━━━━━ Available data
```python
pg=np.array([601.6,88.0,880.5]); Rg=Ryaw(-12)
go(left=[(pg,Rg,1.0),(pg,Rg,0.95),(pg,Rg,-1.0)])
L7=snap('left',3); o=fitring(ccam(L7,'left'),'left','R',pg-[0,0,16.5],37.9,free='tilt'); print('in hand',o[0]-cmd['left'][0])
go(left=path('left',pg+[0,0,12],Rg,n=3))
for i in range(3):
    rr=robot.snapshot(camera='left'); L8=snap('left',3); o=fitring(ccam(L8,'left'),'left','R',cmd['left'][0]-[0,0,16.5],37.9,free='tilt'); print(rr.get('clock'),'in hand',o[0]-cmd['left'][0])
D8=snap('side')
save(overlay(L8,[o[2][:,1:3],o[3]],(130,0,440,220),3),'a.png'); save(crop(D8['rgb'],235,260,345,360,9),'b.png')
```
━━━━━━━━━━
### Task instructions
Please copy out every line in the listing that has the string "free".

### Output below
L7=snap('left',3); o=fitring(ccam(L7,'left'),'left','R',pg-[0,0,16.5],37.9,free='tilt'); print('in hand',o[0]-cmd['left'][0])
    rr=robot.snapshot(camera='left'); L8=snap('left',3); o=fitring(ccam(L8,'left'),'left','R',cmd['left'][0]-[0,0,16.5],37.9,free='tilt'); print(rr.get('clock'),'in hand',o[0]-cmd['left'][0])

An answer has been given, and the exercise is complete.